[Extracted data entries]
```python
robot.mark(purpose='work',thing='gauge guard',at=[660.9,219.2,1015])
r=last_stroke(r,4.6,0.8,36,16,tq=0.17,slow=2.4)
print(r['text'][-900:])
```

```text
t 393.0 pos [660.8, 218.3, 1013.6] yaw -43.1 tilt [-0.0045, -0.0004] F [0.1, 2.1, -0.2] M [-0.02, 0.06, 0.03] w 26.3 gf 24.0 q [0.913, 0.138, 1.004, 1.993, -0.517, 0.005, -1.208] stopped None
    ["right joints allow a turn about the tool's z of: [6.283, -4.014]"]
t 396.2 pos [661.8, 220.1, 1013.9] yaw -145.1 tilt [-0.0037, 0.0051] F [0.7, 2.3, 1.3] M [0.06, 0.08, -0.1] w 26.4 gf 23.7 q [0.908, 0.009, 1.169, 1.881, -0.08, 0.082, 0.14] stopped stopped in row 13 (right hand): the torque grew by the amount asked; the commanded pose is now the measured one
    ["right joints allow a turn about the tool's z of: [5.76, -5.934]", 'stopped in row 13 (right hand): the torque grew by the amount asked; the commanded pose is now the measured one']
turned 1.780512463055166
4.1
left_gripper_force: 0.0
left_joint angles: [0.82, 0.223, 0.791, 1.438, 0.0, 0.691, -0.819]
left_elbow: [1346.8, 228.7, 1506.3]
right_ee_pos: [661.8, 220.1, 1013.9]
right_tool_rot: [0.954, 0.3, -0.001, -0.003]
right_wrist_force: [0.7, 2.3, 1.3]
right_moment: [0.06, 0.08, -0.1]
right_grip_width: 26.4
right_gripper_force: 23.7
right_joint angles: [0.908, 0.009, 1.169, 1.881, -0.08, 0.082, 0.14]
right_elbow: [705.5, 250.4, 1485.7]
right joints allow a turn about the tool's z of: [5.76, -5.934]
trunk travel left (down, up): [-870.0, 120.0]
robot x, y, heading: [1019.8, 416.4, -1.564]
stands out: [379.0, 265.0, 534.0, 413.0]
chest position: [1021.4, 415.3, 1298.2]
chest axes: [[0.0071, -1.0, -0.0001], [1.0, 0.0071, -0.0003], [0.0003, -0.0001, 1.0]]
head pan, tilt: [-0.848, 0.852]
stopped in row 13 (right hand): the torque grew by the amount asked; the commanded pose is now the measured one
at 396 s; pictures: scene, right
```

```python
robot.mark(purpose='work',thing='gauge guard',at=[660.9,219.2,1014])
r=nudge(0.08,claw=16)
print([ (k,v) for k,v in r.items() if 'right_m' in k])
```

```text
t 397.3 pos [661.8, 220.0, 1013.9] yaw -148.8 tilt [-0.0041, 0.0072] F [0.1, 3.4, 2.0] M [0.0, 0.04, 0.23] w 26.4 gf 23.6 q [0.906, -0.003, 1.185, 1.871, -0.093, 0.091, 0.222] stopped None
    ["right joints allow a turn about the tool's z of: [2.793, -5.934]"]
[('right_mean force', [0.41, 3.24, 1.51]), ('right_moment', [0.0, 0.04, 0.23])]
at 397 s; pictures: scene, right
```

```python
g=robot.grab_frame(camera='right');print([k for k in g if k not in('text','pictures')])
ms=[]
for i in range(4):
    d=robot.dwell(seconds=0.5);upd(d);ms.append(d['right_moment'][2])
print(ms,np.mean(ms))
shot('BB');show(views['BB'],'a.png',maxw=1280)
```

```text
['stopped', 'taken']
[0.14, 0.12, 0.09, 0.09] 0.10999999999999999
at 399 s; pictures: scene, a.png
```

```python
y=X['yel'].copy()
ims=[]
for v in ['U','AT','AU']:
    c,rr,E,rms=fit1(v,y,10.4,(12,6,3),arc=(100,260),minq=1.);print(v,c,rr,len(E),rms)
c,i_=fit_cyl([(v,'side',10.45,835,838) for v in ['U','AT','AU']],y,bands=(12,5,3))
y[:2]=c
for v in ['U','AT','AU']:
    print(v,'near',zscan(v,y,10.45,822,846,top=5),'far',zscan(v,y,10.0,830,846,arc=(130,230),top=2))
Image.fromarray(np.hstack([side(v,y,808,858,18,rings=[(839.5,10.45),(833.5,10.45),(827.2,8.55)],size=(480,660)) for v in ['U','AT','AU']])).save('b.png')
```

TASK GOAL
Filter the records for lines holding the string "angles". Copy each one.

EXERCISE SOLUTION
left_joint angles: [0.82, 0.223, 0.791, 1.438, 0.0, 0.691, -0.819]
right_joint angles: [0.908, 0.009, 1.169, 1.881, -0.08, 0.082, 0.14]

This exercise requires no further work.